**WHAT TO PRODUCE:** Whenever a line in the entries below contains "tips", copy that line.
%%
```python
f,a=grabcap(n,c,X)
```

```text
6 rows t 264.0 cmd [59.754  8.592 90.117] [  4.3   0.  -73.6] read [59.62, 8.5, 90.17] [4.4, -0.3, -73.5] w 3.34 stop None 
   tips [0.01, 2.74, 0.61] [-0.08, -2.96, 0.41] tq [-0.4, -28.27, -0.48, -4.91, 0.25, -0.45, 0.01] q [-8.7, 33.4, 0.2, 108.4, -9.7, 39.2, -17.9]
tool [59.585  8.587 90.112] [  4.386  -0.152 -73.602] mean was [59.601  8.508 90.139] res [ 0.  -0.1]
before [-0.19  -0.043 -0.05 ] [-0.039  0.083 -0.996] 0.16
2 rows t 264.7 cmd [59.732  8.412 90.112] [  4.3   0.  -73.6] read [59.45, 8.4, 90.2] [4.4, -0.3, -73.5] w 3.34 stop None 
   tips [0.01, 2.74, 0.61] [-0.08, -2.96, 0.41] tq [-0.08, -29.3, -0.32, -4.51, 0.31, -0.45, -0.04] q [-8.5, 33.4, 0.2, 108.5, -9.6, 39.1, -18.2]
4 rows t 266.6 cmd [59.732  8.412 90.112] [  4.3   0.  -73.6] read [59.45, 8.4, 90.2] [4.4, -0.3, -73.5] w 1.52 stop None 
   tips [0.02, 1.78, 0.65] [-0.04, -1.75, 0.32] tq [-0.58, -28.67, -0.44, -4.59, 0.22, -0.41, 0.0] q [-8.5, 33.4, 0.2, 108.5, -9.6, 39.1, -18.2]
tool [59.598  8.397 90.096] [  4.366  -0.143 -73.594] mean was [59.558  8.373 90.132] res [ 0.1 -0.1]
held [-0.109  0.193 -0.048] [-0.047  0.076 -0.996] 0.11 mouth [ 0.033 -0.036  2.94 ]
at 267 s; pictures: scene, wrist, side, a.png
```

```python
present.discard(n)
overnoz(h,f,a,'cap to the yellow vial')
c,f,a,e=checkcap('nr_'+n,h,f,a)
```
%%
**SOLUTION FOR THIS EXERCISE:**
   tips [0.01, 2.74, 0.61] [-0.08, -2.96, 0.41] tq [-0.4, -28.27, -0.48, -4.91, 0.25, -0.45, 0.01] q [-8.7, 33.4, 0.2, 108.4, -9.7, 39.2, -17.9]
   tips [0.01, 2.74, 0.61] [-0.08, -2.96, 0.41] tq [-0.08, -29.3, -0.32, -4.51, 0.31, -0.45, -0.04] q [-8.5, 33.4, 0.2, 108.5, -9.6, 39.1, -18.2]
   tips [0.02, 1.78, 0.65] [-0.04, -1.75, 0.32] tq [-0.58, -28.67, -0.44, -4.59, 0.22, -0.41, 0.0] q [-8.5, 33.4, 0.2, 108.5, -9.6, 39.1, -18.2]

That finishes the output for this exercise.